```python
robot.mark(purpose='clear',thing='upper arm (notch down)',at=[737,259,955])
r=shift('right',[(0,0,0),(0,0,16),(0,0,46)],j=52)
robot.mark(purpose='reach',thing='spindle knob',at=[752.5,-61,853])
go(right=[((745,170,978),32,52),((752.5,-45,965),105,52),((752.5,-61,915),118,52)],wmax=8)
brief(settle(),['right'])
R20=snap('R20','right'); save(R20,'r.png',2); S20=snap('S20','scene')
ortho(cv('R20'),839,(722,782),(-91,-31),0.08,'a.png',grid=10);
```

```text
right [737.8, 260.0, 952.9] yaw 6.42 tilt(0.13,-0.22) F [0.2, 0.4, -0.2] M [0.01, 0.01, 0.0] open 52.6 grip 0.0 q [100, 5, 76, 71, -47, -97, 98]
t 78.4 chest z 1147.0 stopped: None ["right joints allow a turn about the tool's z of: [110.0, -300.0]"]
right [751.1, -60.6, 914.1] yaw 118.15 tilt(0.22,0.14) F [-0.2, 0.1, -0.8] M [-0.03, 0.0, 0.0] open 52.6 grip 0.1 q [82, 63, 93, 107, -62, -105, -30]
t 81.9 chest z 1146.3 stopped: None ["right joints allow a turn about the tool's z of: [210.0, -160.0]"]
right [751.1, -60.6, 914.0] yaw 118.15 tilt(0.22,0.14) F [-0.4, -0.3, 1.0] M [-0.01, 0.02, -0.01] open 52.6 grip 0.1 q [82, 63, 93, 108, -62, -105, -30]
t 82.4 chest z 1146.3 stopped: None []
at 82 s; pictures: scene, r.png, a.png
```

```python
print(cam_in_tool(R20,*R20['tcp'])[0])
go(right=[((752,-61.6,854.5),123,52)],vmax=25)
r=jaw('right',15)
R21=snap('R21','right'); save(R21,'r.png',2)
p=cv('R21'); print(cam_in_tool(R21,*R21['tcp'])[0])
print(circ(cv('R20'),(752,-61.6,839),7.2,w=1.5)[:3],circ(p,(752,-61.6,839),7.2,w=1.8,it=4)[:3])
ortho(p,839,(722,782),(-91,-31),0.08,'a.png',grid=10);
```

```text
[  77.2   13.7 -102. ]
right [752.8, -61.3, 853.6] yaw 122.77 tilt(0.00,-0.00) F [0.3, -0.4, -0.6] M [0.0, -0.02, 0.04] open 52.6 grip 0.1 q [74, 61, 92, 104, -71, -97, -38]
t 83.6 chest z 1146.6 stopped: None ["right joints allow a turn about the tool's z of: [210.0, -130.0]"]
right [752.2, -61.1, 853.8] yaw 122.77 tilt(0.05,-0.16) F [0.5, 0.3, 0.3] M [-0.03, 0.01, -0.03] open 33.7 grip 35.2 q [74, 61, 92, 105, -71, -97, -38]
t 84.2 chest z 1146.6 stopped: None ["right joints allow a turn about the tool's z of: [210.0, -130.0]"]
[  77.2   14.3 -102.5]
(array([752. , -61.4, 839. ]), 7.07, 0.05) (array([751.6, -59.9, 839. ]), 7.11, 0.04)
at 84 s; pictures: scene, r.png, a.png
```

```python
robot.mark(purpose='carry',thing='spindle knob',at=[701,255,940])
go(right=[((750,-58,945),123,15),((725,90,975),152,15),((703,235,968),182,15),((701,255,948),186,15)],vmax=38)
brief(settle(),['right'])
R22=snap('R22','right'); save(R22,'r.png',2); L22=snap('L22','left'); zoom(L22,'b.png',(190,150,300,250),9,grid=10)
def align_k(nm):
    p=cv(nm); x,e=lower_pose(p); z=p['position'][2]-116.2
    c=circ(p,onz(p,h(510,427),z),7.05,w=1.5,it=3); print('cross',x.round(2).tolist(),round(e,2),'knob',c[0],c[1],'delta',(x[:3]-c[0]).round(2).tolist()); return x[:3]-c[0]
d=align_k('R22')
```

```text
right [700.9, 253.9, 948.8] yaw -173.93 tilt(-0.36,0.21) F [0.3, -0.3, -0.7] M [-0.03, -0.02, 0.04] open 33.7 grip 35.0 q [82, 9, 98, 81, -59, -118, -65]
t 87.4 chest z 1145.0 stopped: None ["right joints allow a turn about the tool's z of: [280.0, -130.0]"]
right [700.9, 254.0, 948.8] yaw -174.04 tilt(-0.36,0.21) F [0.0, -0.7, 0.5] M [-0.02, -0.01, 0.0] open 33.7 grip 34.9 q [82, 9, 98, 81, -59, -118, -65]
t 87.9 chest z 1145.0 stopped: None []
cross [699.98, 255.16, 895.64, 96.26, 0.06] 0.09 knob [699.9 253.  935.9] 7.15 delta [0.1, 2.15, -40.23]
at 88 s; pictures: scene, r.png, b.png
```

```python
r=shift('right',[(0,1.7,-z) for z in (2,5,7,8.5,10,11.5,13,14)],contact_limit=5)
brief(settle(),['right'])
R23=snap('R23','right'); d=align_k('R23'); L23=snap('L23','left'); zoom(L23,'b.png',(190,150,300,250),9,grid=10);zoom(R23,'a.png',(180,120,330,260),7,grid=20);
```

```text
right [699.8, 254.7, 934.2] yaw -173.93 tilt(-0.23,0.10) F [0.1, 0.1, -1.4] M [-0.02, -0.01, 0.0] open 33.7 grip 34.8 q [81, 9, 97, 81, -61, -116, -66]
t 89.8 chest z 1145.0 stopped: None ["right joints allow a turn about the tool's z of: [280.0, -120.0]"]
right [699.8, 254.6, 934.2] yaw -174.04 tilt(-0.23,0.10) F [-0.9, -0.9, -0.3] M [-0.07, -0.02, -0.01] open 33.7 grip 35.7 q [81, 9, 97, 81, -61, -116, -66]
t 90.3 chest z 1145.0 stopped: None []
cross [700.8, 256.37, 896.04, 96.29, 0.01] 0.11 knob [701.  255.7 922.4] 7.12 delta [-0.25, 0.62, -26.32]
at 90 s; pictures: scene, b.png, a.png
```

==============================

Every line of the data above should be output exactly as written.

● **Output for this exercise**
```python
robot.mark(purpose='clear',thing='upper arm (notch down)',at=[737,259,955])
r=shift('right',[(0,0,0),(0,0,16),(0,0,46)],j=52)
robot.mark(purpose='reach',thing='spindle knob',at=[752.5,-61,853])
go(right=[((745,170,978),32,52),((752.5,-45,965),105,52),((752.5,-61,915),118,52)],wmax=8)
brief(settle(),['right'])
R20=snap('R20','right'); save(R20,'r.png',2); S20=snap('S20','scene')
ortho(cv('R20'),839,(722,782),(-91,-31),0.08,'a.png',grid=10);
```

```text
right [737.8, 260.0, 952.9] yaw 6.42 tilt(0.13,-0.22) F [0.2, 0.4, -0.2] M [0.01, 0.01, 0.0] open 52.6 grip 0.0 q [100, 5, 76, 71, -47, -97, 98]
t 78.4 chest z 1147.0 stopped: None ["right joints allow a turn about the tool's z of: [110.0, -300.0]"]
right [751.1, -60.6, 914.1] yaw 118.15 tilt(0.22,0.14) F [-0.2, 0.1, -0.8] M [-0.03, 0.0, 0.0] open 52.6 grip 0.1 q [82, 63, 93, 107, -62, -105, -30]
t 81.9 chest z 1146.3 stopped: None ["right joints allow a turn about the tool's z of: [210.0, -160.0]"]
right [751.1, -60.6, 914.0] yaw 118.15 tilt(0.22,0.14) F [-0.4, -0.3, 1.0] M [-0.01, 0.02, -0.01] open 52.6 grip 0.1 q [82, 63, 93, 108, -62, -105, -30]
t 82.4 chest z 1146.3 stopped: None []
at 82 s; pictures: scene, r.png, a.png
```

```python
print(cam_in_tool(R20,*R20['tcp'])[0])
go(right=[((752,-61.6,854.5),123,52)],vmax=25)
r=jaw('right',15)
R21=snap('R21','right'); save(R21,'r.png',2)
p=cv('R21'); print(cam_in_tool(R21,*R21['tcp'])[0])
print(circ(cv('R20'),(752,-61.6,839),7.2,w=1.5)[:3],circ(p,(752,-61.6,839),7.2,w=1.8,it=4)[:3])
ortho(p,839,(722,782),(-91,-31),0.08,'a.png',grid=10);
```

```text
[  77.2   13.7 -102. ]
right [752.8, -61.3, 853.6] yaw 122.77 tilt(0.00,-0.00) F [0.3, -0.4, -0.6] M [0.0, -0.02, 0.04] open 52.6 grip 0.1 q [74, 61, 92, 104, -71, -97, -38]
t 83.6 chest z 1146.6 stopped: None ["right joints allow a turn about the tool's z of: [210.0, -130.0]"]
right [752.2, -61.1, 853.8] yaw 122.77 tilt(0.05,-0.16) F [0.5, 0.3, 0.3] M [-0.03, 0.01, -0.03] open 33.7 grip 35.2 q [74, 61, 92, 105, -71, -97, -38]
t 84.2 chest z 1146.6 stopped: None ["right joints allow a turn about the tool's z of: [210.0, -130.0]"]
[  77.2   14.3 -102.5]
(array([752. , -61.4, 839. ]), 7.07, 0.05) (array([751.6, -59.9, 839. ]), 7.11, 0.04)
at 84 s; pictures: scene, r.png, a.png
```

```python
robot.mark(purpose='carry',thing='spindle knob',at=[701,255,940])
go(right=[((750,-58,945),123,15),((725,90,975),152,15),((703,235,968),182,15),((701,255,948),186,15)],vmax=38)
brief(settle(),['right'])
R22=snap('R22','right'); save(R22,'r.png',2); L22=snap('L22','left'); zoom(L22,'b.png',(190,150,300,250),9,grid=10)
def align_k(nm):
    p=cv(nm); x,e=lower_pose(p); z=p['position'][2]-116.2
    c=circ(p,onz(p,h(510,427),z),7.05,w=1.5,it=3); print('cross',x.round(2).tolist(),round(e,2),'knob',c[0],c[1],'delta',(x[:3]-c[0]).round(2).tolist()); return x[:3]-c[0]
d=align_k('R22')
```

```text
right [700.9, 253.9, 948.8] yaw -173.93 tilt(-0.36,0.21) F [0.3, -0.3, -0.7] M [-0.03, -0.02, 0.04] open 33.7 grip 35.0 q [82, 9, 98, 81, -59, -118, -65]
t 87.4 chest z 1145.0 stopped: None ["right joints allow a turn about the tool's z of: [280.0, -130.0]"]
right [700.9, 254.0, 948.8] yaw -174.04 tilt(-0.36,0.21) F [0.0, -0.7, 0.5] M [-0.02, -0.01, 0.0] open 33.7 grip 34.9 q [82, 9, 98, 81, -59, -118, -65]
t 87.9 chest z 1145.0 stopped: None []
cross [699.98, 255.16, 895.64, 96.26, 0.06] 0.09 knob [699.9 253.  935.9] 7.15 delta [0.1, 2.15, -40.23]
at 88 s; pictures: scene, r.png, b.png
```

```python
r=shift('right',[(0,1.7,-z) for z in (2,5,7,8.5,10,11.5,13,14)],contact_limit=5)
brief(settle(),['right'])
R23=snap('R23','right'); d=align_k('R23'); L23=snap('L23','left'); zoom(L23,'b.png',(190,150,300,250),9,grid=10);zoom(R23,'a.png',(180,120,330,260),7,grid=20);
```

```text
right [699.8, 254.7, 934.2] yaw -173.93 tilt(-0.23,0.10) F [0.1, 0.1, -1.4] M [-0.02, -0.01, 0.0] open 33.7 grip 34.8 q [81, 9, 97, 81, -61, -116, -66]
t 89.8 chest z 1145.0 stopped: None ["right joints allow a turn about the tool's z of: [280.0, -120.0]"]
right [699.8, 254.6, 934.2] yaw -174.04 tilt(-0.23,0.10) F [-0.9, -0.9, -0.3] M [-0.07, -0.02, -0.01] open 33.7 grip 35.7 q [81, 9, 97, 81, -61, -116, -66]
t 90.3 chest z 1145.0 stopped: None []
cross [700.8, 256.37, 896.04, 96.29, 0.01] 0.11 knob [701.  255.7 922.4] 7.12 delta [-0.25, 0.62, -26.32]
at 90 s; pictures: scene, b.png, a.png
```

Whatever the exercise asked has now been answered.